Superconductivity in magnetic multipole states

TL;DR

This paper explores how magnetic multipole orders in noncentrosymmetric metals can stabilize various unconventional superconducting states, including topological and FFLO states, driven by spin-orbit coupling and magnetic symmetry breaking.

Contribution

It demonstrates the stabilization of different superconducting states in magnetic multipole ordered systems and identifies the topological nature of the PDW state.

Findings

PDW state is a topological superconductor with nontrivial $bZ_2$ and winding numbers.

FFLO state arises without macroscopic magnetic moment due to asymmetric band structure.
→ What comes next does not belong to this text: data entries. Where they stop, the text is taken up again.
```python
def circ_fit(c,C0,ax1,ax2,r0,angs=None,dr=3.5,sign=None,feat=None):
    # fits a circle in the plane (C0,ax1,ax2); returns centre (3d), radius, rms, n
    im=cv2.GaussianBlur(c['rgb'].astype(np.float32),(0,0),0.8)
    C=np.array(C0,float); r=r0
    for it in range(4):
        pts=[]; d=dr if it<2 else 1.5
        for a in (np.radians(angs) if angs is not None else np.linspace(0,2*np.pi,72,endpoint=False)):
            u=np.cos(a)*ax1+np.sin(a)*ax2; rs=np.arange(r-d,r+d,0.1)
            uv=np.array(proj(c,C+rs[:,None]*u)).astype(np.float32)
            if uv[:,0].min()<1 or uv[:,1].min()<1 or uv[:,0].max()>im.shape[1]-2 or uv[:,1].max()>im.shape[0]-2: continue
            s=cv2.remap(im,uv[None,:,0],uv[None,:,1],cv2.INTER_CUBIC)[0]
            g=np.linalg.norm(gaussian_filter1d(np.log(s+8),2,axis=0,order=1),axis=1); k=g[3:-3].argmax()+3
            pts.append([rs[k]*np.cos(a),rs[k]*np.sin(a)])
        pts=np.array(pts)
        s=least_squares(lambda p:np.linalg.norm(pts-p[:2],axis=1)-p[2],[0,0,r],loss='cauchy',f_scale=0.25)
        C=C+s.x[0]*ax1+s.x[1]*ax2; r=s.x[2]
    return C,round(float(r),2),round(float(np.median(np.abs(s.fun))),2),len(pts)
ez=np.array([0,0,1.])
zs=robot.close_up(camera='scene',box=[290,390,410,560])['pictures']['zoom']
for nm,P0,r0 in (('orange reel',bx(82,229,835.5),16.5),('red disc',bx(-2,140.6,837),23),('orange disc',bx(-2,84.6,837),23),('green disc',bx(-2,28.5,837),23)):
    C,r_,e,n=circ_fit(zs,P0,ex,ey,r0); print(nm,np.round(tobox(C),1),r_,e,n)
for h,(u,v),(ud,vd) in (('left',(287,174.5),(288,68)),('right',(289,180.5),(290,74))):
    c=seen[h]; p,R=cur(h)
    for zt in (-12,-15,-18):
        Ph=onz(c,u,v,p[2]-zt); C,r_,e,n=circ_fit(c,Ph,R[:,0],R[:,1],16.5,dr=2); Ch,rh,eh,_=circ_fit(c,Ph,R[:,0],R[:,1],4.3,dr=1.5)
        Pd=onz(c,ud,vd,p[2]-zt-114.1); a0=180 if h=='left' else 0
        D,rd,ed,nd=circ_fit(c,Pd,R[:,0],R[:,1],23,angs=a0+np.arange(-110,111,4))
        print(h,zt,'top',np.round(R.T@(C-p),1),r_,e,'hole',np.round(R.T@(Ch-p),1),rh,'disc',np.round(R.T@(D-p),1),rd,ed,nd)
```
Magnetic multipole orders induce diverse superconducting phases in noncentrosymmetric metals.

Abstract

Stimulated by recent studies of superconductivity and magnetism with local and global broken inversion symmetry, we investigate the superconductivity in magnetic multipole states in locally noncentrosymmetric metals. We consider a one-dimensional zigzag chain with sublattice-dependent antisymmetric spin-orbit coupling and suppose three magnetic multipole orders: monopole order, dipole order, and quadrupole order. It is demonstrated that the Bardeen-Cooper-Schrieffer state, the pair-density wave (PDW) state, and the Fulde-Ferrell-Larkin-Ovchinnikov (FFLO) state are stabilized by these multipole orders, respectively. We show that the PDW state is a topological superconducting state specified by the nontrivial $\mathbb{Z}_2$ number and winding number. The origin of the FFLO state without macroscopic magnetic moment is attributed to the asymmetric band structure induced by the magnetic quadrupole order and spin-orbit coupling.